Dans un clair cabinet de travail, entouré de jeunes militants socialistes, M. Marceau Pivert, membre de la C.A.P. du parti socialiste, m’expose, avec cet art professoral qui lui est propre, son point de vue et celui  de ses amis :

« Je suis socialiste, syndicaliste, laïque et, par conséquent, les problèmes spirituels  ne sont considérés par moi que sous l’angle  matérialiste, comme des épiphénomènes.

Vous prenez donc à leur égard une attitude de simple expectative ?

  —Pas du tout ! Nous sommes aussi des acteurs dans le monde actuel. Nous prenons position en face de tous les problèmes :  Quand nous travaillons au renversement de l’ordre économique actuel, nous touchons à un certain nombre de valeurs spirituelles qui ont pu être considérées comme permanentes et définitives et qui sont en réalité  toute relatives à une étape du progrès de  la civilisation.

Mais vous proposez-vous de combattre  effectivement les diverses croyances ?

Tout ce qui concerne les croyances individuelles ne peut être abordé par nous  qu’indirectement, comme un aspect du problème économique. Mais nous savons bien que la seule existence de notre mouvement prolétarien constitue déjà une sorte de lésion à l’égard des croyances.

Si je vous comprends bien : liberté absolue de conscience ?

Oui ! Tout ce qui est du domaine de la conscience individuelle est hors de notre objectif essentiel. Une seule exception en ce qui regarde l’enfance : l’Etat moderne doit être laïque et protéger l’enfant contre les diverses croyances.

En ce qui concerne plus spécialement le catholicisme, avez-vous une autre attitude ?

— Tout ce qui touche à la vie politique doit être soumis aux mêmes règles. Nous voulons empêcher l’intrusion de l’Eglise dans la vie politique. Je prends un exemple : lorsque l’Eglise catholique encourage et favorise la politique d’expansion de l’Italie contre l’Ethiopie, elle joue incontestablement un rôle politique et doit s’attendre à en subir les conséquences. Nous ne sommes pas contre l’Eglise en tant que communauté spirituelle, mais en tant  qu‘instrument de domination politique et économique d’une classe.

— Sur le plan pratique, au regard des divers mouvements d’action catholique, quelle sera voire attitude ? Les groupements de jeunesse, la J. O. C. par  exemple ?

Nous considérons que la J.O.C. divise la classe ouvrière sur son propre terrain de classe et fait par suite le jeu du capitalisme.
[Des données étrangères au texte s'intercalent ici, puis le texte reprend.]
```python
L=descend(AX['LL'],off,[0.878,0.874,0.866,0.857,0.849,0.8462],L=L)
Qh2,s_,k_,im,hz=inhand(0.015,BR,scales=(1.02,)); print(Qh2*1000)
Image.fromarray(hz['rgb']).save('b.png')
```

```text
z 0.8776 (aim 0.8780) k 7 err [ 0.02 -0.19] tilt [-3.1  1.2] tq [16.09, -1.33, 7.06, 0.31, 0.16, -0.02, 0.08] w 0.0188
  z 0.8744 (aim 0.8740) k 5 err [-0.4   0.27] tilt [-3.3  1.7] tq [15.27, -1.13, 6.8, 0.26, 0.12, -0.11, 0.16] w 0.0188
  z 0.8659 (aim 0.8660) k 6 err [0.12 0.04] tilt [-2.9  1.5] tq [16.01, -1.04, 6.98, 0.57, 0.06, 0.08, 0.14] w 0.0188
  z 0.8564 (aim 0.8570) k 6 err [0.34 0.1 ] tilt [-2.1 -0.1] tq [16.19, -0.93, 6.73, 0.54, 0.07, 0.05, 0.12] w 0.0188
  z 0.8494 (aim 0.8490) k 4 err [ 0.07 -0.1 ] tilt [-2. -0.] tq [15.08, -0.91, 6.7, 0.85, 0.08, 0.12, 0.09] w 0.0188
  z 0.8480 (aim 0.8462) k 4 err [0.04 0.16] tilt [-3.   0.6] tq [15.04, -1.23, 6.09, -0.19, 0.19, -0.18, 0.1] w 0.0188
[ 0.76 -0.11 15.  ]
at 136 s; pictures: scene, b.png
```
Nous sommes donc adversaires, nous ne le cachons pas.

L’enseignement ?

—  Nous réclamons la nationalisation de l’enseignement jusqu’à quinze ans. Au delà, nous ne voyons pas d’inconvénient à la liberté.

La presse?

Liberté, sauf si elle sert ouvertement, par ses mensonges et sa corruption, la cause des ennemis du peuple.

Les syndicats ?

Il n y a qu’un seul prolétariat, il ne doit y avoir qu’un seul syndicat. Ceux qui créent des divisions servent objectivement les ennemis de la classe ouvrière. »

MICHEL.P. HAMELET.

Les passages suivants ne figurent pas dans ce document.